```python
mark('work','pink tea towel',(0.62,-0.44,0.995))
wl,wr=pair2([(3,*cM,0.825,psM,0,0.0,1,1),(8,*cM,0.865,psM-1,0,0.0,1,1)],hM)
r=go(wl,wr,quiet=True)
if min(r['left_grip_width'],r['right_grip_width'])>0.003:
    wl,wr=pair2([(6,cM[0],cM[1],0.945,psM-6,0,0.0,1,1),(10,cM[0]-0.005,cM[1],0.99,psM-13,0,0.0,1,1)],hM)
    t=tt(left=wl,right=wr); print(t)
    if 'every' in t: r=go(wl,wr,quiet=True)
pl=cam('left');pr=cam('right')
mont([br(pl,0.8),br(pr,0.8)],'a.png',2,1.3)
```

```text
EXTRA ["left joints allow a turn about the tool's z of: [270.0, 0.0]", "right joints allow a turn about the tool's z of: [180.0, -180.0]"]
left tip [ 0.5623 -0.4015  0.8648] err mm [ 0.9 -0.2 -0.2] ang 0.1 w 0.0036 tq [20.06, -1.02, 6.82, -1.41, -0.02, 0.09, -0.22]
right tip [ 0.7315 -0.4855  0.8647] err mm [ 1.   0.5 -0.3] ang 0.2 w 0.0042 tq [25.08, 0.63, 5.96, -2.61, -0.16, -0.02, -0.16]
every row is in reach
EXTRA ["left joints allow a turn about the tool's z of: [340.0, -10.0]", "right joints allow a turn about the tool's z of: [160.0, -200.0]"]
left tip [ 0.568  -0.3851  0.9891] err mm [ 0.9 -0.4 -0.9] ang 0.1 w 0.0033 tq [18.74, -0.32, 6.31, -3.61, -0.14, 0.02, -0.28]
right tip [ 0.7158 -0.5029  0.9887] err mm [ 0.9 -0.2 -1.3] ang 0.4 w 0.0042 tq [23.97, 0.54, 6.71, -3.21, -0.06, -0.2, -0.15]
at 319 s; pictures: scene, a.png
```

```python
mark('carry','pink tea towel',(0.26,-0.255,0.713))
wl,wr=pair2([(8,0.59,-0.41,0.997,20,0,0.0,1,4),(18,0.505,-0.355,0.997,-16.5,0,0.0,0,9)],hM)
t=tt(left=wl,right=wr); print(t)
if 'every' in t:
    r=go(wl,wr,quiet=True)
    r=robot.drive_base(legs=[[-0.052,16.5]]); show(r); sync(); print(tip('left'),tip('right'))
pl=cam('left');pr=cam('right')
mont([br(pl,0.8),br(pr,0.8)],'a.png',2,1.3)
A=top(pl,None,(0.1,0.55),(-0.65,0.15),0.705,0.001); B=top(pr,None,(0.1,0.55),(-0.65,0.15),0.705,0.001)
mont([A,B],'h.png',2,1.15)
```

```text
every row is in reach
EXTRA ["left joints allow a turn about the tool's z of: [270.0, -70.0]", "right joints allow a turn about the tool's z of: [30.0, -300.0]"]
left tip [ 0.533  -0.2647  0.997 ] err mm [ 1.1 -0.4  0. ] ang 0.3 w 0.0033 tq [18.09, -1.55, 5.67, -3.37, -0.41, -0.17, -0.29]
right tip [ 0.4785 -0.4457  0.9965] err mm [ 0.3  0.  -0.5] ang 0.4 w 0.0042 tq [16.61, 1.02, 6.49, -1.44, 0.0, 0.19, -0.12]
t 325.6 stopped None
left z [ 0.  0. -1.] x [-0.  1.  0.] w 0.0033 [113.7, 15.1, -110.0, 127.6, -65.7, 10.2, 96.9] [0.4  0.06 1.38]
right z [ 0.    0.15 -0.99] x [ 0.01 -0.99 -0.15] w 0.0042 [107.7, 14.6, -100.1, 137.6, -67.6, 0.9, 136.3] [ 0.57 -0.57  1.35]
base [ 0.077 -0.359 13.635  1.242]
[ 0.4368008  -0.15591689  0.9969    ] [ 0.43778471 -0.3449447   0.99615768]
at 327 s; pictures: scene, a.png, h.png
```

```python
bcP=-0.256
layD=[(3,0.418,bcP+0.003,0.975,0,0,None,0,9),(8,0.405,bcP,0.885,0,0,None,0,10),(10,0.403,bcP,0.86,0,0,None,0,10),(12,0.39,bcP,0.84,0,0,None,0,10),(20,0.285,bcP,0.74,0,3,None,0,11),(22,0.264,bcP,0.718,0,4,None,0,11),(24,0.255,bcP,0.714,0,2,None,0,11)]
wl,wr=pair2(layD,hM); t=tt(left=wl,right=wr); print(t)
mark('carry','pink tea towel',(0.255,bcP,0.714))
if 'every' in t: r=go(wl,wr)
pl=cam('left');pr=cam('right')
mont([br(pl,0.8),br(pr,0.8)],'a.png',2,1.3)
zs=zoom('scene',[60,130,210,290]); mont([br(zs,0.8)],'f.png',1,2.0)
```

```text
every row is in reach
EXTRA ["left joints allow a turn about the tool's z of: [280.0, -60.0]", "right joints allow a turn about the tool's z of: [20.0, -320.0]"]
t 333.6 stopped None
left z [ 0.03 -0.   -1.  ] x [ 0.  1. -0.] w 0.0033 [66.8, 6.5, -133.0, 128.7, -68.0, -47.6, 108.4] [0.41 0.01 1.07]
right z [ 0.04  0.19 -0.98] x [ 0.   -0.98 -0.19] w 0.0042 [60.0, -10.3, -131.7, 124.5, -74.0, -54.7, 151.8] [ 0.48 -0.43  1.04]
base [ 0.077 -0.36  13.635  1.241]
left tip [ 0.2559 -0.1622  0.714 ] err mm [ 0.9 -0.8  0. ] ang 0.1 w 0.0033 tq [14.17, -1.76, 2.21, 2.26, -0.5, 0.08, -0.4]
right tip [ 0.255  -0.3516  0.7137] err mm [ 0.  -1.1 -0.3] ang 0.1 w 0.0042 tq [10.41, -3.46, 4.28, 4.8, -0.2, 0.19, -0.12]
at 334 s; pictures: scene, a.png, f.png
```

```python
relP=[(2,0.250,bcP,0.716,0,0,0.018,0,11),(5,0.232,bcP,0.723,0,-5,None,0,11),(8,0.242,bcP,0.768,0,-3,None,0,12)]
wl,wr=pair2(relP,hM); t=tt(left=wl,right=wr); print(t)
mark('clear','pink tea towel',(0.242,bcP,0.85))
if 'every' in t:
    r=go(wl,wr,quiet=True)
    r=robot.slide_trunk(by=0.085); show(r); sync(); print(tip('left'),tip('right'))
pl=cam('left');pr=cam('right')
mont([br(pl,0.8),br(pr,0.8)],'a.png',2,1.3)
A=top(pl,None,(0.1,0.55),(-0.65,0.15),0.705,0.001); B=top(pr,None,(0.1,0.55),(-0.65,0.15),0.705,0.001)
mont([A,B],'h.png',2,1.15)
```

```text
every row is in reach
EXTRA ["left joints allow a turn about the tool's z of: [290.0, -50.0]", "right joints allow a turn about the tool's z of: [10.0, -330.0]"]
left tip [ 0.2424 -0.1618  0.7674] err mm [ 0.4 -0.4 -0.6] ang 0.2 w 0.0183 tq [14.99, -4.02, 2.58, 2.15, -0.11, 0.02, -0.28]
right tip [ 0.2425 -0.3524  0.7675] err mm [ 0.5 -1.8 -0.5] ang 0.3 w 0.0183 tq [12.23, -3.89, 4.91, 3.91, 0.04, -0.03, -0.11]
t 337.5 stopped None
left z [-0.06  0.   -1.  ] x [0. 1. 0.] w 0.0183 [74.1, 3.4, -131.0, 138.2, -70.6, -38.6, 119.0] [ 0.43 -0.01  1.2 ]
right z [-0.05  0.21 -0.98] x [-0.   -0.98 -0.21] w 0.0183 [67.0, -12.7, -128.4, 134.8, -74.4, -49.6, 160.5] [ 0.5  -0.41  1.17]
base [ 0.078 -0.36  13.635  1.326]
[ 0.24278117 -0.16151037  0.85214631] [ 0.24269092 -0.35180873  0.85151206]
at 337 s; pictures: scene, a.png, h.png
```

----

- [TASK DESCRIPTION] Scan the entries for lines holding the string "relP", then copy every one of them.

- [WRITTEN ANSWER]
relP=[(2,0.250,bcP,0.716,0,0,0.018,0,11),(5,0.232,bcP,0.723,0,-5,None,0,11),(8,0.242,bcP,0.768,0,-3,None,0,12)]
wl,wr=pair2(relP,hM); t=tt(left=wl,right=wr); print(t)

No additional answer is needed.